Gracie’s Night: A Hanukkah Story by Lynn Taylor Gordon, Illustrated by Laura Brown, © 2013 Cookie & Nudge Books, , ISBN 978-0-9857353-2-6, 30 pages, $8.95
By Donald H. Harrison
SAN DIEGO—In this beautifully illustrated story, Gracie lives in New York City with her father, who is a hard-working bus driver, and their dog, cat and goldfish. There is a mezuzah on their door, and an old photo on the wall of Gracie and her dad with the mother who apparently has died. The ceiling leaks, the furniture is worn, and although Gracie’s father works so very hard, there is no money for luxuries. However, there is plenty of love.

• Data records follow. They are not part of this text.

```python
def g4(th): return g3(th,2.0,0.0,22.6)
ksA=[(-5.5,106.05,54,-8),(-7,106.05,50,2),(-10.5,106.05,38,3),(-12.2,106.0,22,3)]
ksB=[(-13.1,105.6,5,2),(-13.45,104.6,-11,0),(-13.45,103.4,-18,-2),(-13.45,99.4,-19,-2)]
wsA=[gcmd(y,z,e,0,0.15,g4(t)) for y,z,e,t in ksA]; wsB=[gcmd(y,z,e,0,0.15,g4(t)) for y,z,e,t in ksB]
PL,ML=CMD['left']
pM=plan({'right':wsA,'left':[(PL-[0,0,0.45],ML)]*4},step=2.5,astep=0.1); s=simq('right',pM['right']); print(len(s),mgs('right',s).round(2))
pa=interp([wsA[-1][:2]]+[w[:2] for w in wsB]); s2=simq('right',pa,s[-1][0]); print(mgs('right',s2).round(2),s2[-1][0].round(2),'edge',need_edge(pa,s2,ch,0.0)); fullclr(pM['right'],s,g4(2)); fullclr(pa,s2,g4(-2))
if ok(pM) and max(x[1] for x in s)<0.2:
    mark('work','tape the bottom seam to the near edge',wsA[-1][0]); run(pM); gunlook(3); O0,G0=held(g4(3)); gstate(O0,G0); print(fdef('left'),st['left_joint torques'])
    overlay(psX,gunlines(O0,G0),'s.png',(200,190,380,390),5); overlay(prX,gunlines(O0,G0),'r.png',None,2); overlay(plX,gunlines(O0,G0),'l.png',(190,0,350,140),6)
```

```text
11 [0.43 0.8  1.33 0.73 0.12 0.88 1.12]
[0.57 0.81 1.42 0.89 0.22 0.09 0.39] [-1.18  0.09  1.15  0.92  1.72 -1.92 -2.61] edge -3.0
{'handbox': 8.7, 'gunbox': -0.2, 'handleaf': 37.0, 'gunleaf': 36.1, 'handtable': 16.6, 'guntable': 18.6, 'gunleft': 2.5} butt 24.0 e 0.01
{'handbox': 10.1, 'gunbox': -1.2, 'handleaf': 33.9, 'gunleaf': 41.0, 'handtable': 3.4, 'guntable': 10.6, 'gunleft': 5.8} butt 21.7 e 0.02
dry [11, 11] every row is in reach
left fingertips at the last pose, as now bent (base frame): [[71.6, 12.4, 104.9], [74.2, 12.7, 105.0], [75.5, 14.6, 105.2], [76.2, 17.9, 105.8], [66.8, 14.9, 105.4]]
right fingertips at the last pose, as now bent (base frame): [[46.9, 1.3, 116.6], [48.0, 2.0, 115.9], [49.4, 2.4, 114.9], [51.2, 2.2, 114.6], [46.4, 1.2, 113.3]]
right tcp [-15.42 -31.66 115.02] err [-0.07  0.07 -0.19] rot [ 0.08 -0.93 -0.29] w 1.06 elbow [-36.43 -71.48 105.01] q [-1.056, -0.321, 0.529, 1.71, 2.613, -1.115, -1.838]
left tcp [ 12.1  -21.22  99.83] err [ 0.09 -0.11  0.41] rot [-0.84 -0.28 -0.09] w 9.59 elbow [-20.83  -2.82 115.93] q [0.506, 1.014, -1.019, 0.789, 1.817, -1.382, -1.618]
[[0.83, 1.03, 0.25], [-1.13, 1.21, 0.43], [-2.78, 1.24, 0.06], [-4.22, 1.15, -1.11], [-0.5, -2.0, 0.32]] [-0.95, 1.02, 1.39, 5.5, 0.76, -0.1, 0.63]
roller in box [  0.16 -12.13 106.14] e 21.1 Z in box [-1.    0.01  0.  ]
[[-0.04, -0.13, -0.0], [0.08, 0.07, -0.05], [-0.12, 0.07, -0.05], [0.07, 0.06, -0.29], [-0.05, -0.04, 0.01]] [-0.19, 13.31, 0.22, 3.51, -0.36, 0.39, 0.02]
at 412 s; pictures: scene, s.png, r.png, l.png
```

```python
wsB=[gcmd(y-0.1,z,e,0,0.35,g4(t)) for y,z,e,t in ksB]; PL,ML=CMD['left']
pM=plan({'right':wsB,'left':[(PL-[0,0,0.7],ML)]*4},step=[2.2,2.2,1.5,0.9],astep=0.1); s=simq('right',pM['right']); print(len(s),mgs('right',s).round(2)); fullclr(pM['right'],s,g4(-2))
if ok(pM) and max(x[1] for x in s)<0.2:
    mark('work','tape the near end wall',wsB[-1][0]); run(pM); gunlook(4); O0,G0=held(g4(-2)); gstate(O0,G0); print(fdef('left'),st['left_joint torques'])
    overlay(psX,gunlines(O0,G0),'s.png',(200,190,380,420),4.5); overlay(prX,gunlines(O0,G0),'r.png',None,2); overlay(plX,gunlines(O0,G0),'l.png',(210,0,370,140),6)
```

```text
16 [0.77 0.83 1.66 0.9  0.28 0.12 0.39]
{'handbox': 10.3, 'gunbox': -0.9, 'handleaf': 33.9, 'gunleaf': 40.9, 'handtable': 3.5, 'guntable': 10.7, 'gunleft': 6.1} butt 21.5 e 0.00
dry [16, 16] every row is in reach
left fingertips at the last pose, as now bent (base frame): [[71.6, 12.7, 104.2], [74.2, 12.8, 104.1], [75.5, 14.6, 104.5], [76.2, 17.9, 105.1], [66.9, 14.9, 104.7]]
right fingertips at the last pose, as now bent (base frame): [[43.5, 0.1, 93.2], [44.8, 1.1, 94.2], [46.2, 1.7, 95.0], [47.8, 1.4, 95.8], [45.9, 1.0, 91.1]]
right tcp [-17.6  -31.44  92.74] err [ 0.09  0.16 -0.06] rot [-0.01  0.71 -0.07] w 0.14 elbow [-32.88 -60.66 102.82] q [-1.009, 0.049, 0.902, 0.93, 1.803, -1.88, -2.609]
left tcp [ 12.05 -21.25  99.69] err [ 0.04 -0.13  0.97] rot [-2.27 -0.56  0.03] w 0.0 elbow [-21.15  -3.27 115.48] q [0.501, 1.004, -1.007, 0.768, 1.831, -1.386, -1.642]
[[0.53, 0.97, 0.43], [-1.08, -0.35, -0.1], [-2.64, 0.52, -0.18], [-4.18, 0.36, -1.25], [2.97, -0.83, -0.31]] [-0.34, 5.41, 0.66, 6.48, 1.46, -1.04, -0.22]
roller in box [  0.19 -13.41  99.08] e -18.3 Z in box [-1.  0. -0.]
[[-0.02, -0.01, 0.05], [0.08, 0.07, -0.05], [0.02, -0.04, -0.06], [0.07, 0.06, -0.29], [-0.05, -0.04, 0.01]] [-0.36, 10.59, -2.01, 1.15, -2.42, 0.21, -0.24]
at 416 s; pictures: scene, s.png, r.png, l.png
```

In couplets, the story is told of how Gracie gets a job at Macy’s so that she can have enough money to buy her father some presents. Like her father, she works very hard. In time for Chanukah, she is able to buy for him eight items of warm clothing. Walking home, she sees a homeless man sleeping in a cardboard box. He has holes in his shoes and his socks, and his coat clearly is too thin to protect him against the bitter cold night. Gracie decides to leave all the presents she has purchased for her father alongside the man’s fragile shelter. She walks away as the man still sleeps.
Afterwards, we see Gracie, her father and her pets celebrating Chanukah without the presents she had intended to give, and yet with wonderful gifts. She had re-finished for her father a frame for one of his treasured family photos. And he bestowed upon her wonderful validation for creating a miracle for the homeless man who never will know who she is.
The book urges children to set aside one Chanukah present (not all eight) for a child less fortunate then themselves, while also teaching what Maimonides has taught our people in the past, that charity given willingly, anonymously, and to someone we don’t even know, is a deed that occupies one of the highest rungs of the Tzedakah ladder.
This book is a PJ Library selection, so it may already have arrived in the mailboxes of the parents of many pre-school and elementary school children. But if that special child in your life hasn’t received it, it may be well worth the price to provide that boy or girl with the story of Gracie’s good example.